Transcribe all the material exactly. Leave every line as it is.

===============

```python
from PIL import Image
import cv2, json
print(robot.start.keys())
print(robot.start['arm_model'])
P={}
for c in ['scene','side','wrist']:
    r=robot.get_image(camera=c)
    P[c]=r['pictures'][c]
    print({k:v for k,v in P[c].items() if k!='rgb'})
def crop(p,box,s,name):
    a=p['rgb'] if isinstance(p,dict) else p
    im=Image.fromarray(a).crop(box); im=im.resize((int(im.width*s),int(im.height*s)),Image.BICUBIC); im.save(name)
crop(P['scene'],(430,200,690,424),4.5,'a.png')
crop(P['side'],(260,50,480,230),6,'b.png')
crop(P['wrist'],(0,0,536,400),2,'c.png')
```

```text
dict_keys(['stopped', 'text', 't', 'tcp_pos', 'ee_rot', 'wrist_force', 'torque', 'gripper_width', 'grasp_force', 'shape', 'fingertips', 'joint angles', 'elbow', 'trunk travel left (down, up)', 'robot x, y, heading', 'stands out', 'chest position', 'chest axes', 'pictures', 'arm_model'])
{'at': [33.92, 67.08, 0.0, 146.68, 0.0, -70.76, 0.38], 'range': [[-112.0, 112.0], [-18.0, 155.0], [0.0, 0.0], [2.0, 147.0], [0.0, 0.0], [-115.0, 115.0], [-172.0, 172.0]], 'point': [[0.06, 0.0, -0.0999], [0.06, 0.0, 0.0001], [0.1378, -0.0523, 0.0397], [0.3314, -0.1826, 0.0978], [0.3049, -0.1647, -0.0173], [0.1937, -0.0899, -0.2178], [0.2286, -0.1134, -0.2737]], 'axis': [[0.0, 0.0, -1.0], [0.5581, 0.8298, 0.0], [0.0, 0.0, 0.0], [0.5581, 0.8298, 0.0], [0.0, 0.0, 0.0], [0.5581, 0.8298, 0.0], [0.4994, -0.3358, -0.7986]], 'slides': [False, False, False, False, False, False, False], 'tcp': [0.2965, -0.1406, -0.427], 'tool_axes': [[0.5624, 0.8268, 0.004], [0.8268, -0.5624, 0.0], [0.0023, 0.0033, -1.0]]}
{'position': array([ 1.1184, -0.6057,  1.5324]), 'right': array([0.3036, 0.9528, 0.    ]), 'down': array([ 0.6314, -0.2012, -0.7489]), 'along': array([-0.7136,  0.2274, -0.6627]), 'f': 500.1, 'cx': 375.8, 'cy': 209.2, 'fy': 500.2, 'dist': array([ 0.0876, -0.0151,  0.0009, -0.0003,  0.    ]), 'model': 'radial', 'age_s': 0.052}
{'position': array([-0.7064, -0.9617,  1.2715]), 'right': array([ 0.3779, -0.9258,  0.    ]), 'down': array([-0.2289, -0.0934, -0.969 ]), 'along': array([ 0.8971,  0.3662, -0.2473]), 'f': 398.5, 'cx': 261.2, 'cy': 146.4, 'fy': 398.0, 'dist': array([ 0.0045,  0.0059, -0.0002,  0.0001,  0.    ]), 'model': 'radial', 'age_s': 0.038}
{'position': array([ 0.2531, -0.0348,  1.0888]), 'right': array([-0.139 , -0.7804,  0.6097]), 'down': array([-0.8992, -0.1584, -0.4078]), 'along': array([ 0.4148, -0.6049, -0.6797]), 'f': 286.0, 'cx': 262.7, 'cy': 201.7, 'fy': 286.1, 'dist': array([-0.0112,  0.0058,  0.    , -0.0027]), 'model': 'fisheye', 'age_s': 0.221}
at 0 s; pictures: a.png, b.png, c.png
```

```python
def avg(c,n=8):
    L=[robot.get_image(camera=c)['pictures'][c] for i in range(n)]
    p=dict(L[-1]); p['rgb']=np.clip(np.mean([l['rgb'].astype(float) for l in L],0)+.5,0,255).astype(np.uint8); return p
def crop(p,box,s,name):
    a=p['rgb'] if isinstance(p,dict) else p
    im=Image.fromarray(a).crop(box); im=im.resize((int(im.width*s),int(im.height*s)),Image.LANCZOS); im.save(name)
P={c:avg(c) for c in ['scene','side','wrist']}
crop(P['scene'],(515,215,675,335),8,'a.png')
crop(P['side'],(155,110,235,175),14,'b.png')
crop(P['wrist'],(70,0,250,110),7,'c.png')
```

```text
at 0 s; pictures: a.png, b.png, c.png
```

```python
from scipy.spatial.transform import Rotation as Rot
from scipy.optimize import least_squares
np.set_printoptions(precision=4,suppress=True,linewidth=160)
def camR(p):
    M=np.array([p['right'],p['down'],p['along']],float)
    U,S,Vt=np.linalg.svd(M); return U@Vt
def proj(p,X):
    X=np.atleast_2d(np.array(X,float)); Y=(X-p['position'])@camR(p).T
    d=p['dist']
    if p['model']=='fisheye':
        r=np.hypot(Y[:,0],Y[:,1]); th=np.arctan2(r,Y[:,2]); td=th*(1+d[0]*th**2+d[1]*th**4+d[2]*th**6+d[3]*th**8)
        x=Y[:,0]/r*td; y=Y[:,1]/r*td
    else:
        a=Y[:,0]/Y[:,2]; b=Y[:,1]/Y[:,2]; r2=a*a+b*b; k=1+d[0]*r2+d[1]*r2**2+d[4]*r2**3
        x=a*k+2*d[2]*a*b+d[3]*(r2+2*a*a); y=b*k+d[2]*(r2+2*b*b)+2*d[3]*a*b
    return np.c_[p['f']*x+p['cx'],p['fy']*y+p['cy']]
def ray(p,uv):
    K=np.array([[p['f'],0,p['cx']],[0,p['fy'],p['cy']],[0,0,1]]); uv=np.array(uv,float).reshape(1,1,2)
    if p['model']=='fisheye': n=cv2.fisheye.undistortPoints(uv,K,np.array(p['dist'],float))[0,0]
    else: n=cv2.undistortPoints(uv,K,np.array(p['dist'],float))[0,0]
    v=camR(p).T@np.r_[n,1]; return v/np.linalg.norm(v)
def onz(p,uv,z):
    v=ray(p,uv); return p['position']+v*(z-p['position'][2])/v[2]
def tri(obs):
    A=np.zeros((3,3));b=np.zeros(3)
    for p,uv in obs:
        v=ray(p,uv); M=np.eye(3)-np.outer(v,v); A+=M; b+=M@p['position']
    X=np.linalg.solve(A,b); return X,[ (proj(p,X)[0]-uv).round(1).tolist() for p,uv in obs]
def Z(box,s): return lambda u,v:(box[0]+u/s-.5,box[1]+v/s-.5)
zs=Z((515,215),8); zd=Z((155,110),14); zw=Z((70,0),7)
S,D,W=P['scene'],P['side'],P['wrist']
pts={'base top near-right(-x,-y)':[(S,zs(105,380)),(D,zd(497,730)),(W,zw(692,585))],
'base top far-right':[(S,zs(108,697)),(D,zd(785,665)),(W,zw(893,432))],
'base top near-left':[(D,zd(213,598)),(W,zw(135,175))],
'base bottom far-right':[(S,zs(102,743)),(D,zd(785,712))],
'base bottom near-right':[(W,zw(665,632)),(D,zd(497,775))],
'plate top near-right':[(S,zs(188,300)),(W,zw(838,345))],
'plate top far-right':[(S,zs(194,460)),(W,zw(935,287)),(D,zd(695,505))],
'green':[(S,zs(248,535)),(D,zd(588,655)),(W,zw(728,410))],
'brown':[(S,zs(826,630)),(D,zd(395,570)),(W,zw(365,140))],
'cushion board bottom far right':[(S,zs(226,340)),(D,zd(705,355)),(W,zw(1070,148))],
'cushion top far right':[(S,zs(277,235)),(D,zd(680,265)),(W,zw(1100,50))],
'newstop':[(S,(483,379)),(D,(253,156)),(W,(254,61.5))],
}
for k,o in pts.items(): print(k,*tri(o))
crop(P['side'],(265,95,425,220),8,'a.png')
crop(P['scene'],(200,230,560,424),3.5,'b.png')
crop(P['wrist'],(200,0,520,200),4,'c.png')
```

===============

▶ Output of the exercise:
```python
from PIL import Image
import cv2, json
print(robot.start.keys())
print(robot.start['arm_model'])
P={}
for c in ['scene','side','wrist']:
    r=robot.get_image(camera=c)
    P[c]=r['pictures'][c]
    print({k:v for k,v in P[c].items() if k!='rgb'})
def crop(p,box,s,name):
    a=p['rgb'] if isinstance(p,dict) else p
    im=Image.fromarray(a).crop(box); im=im.resize((int(im.width*s),int(im.height*s)),Image.BICUBIC); im.save(name)
crop(P['scene'],(430,200,690,424),4.5,'a.png')
crop(P['side'],(260,50,480,230),6,'b.png')
crop(P['wrist'],(0,0,536,400),2,'c.png')
```

```text
dict_keys(['stopped', 'text', 't', 'tcp_pos', 'ee_rot', 'wrist_force', 'torque', 'gripper_width', 'grasp_force', 'shape', 'fingertips', 'joint angles', 'elbow', 'trunk travel left (down, up)', 'robot x, y, heading', 'stands out', 'chest position', 'chest axes', 'pictures', 'arm_model'])
{'at': [33.92, 67.08, 0.0, 146.68, 0.0, -70.76, 0.38], 'range': [[-112.0, 112.0], [-18.0, 155.0], [0.0, 0.0], [2.0, 147.0], [0.0, 0.0], [-115.0, 115.0], [-172.0, 172.0]], 'point': [[0.06, 0.0, -0.0999], [0.06, 0.0, 0.0001], [0.1378, -0.0523, 0.0397], [0.3314, -0.1826, 0.0978], [0.3049, -0.1647, -0.0173], [0.1937, -0.0899, -0.2178], [0.2286, -0.1134, -0.2737]], 'axis': [[0.0, 0.0, -1.0], [0.5581, 0.8298, 0.0], [0.0, 0.0, 0.0], [0.5581, 0.8298, 0.0], [0.0, 0.0, 0.0], [0.5581, 0.8298, 0.0], [0.4994, -0.3358, -0.7986]], 'slides': [False, False, False, False, False, False, False], 'tcp': [0.2965, -0.1406, -0.427], 'tool_axes': [[0.5624, 0.8268, 0.004], [0.8268, -0.5624, 0.0], [0.0023, 0.0033, -1.0]]}
{'position': array([ 1.1184, -0.6057,  1.5324]), 'right': array([0.3036, 0.9528, 0.    ]), 'down': array([ 0.6314, -0.2012, -0.7489]), 'along': array([-0.7136,  0.2274, -0.6627]), 'f': 500.1, 'cx': 375.8, 'cy': 209.2, 'fy': 500.2, 'dist': array([ 0.0876, -0.0151,  0.0009, -0.0003,  0.    ]), 'model': 'radial', 'age_s': 0.052}
{'position': array([-0.7064, -0.9617,  1.2715]), 'right': array([ 0.3779, -0.9258,  0.    ]), 'down': array([-0.2289, -0.0934, -0.969 ]), 'along': array([ 0.8971,  0.3662, -0.2473]), 'f': 398.5, 'cx': 261.2, 'cy': 146.4, 'fy': 398.0, 'dist': array([ 0.0045,  0.0059, -0.0002,  0.0001,  0.    ]), 'model': 'radial', 'age_s': 0.038}
{'position': array([ 0.2531, -0.0348,  1.0888]), 'right': array([-0.139 , -0.7804,  0.6097]), 'down': array([-0.8992, -0.1584, -0.4078]), 'along': array([ 0.4148, -0.6049, -0.6797]), 'f': 286.0, 'cx': 262.7, 'cy': 201.7, 'fy': 286.1, 'dist': array([-0.0112,  0.0058,  0.    , -0.0027]), 'model': 'fisheye', 'age_s': 0.221}
at 0 s; pictures: a.png, b.png, c.png
```

```python
def avg(c,n=8):
    L=[robot.get_image(camera=c)['pictures'][c] for i in range(n)]
    p=dict(L[-1]); p['rgb']=np.clip(np.mean([l['rgb'].astype(float) for l in L],0)+.5,0,255).astype(np.uint8); return p
def crop(p,box,s,name):
    a=p['rgb'] if isinstance(p,dict) else p
    im=Image.fromarray(a).crop(box); im=im.resize((int(im.width*s),int(im.height*s)),Image.LANCZOS); im.save(name)
P={c:avg(c) for c in ['scene','side','wrist']}
crop(P['scene'],(515,215,675,335),8,'a.png')
crop(P['side'],(155,110,235,175),14,'b.png')
crop(P['wrist'],(70,0,250,110),7,'c.png')
```

```text
at 0 s; pictures: a.png, b.png, c.png
```

```python
from scipy.spatial.transform import Rotation as Rot
from scipy.optimize import least_squares
np.set_printoptions(precision=4,suppress=True,linewidth=160)
def camR(p):
    M=np.array([p['right'],p['down'],p['along']],float)
    U,S,Vt=np.linalg.svd(M); return U@Vt
def proj(p,X):
    X=np.atleast_2d(np.array(X,float)); Y=(X-p['position'])@camR(p).T
    d=p['dist']
    if p['model']=='fisheye':
        r=np.hypot(Y[:,0],Y[:,1]); th=np.arctan2(r,Y[:,2]); td=th*(1+d[0]*th**2+d[1]*th**4+d[2]*th**6+d[3]*th**8)
        x=Y[:,0]/r*td; y=Y[:,1]/r*td
    else:
        a=Y[:,0]/Y[:,2]; b=Y[:,1]/Y[:,2]; r2=a*a+b*b; k=1+d[0]*r2+d[1]*r2**2+d[4]*r2**3
        x=a*k+2*d[2]*a*b+d[3]*(r2+2*a*a); y=b*k+d[2]*(r2+2*b*b)+2*d[3]*a*b
    return np.c_[p['f']*x+p['cx'],p['fy']*y+p['cy']]
def ray(p,uv):
    K=np.array([[p['f'],0,p['cx']],[0,p['fy'],p['cy']],[0,0,1]]); uv=np.array(uv,float).reshape(1,1,2)
    if p['model']=='fisheye': n=cv2.fisheye.undistortPoints(uv,K,np.array(p['dist'],float))[0,0]
    else: n=cv2.undistortPoints(uv,K,np.array(p['dist'],float))[0,0]
    v=camR(p).T@np.r_[n,1]; return v/np.linalg.norm(v)
def onz(p,uv,z):
    v=ray(p,uv); return p['position']+v*(z-p['position'][2])/v[2]
def tri(obs):
    A=np.zeros((3,3));b=np.zeros(3)
    for p,uv in obs:
        v=ray(p,uv); M=np.eye(3)-np.outer(v,v); A+=M; b+=M@p['position']
    X=np.linalg.solve(A,b); return X,[ (proj(p,X)[0]-uv).round(1).tolist() for p,uv in obs]
def Z(box,s): return lambda u,v:(box[0]+u/s-.5,box[1]+v/s-.5)
zs=Z((515,215),8); zd=Z((155,110),14); zw=Z((70,0),7)
S,D,W=P['scene'],P['side'],P['wrist']
pts={'base top near-right(-x,-y)':[(S,zs(105,380)),(D,zd(497,730)),(W,zw(692,585))],
'base top far-right':[(S,zs(108,697)),(D,zd(785,665)),(W,zw(893,432))],
'base top near-left':[(D,zd(213,598)),(W,zw(135,175))],
'base bottom far-right':[(S,zs(102,743)),(D,zd(785,712))],
'base bottom near-right':[(W,zw(665,632)),(D,zd(497,775))],
'plate top near-right':[(S,zs(188,300)),(W,zw(838,345))],
'plate top far-right':[(S,zs(194,460)),(W,zw(935,287)),(D,zd(695,505))],
'green':[(S,zs(248,535)),(D,zd(588,655)),(W,zw(728,410))],
'brown':[(S,zs(826,630)),(D,zd(395,570)),(W,zw(365,140))],
'cushion board bottom far right':[(S,zs(226,340)),(D,zd(705,355)),(W,zw(1070,148))],
'cushion top far right':[(S,zs(277,235)),(D,zd(680,265)),(W,zw(1100,50))],
'newstop':[(S,(483,379)),(D,(253,156)),(W,(254,61.5))],
}
for k,o in pts.items(): print(k,*tri(o))
crop(P['side'],(265,95,425,220),8,'a.png')
crop(P['scene'],(200,230,560,424),3.5,'b.png')
crop(P['wrist'],(200,0,520,200),4,'c.png')
```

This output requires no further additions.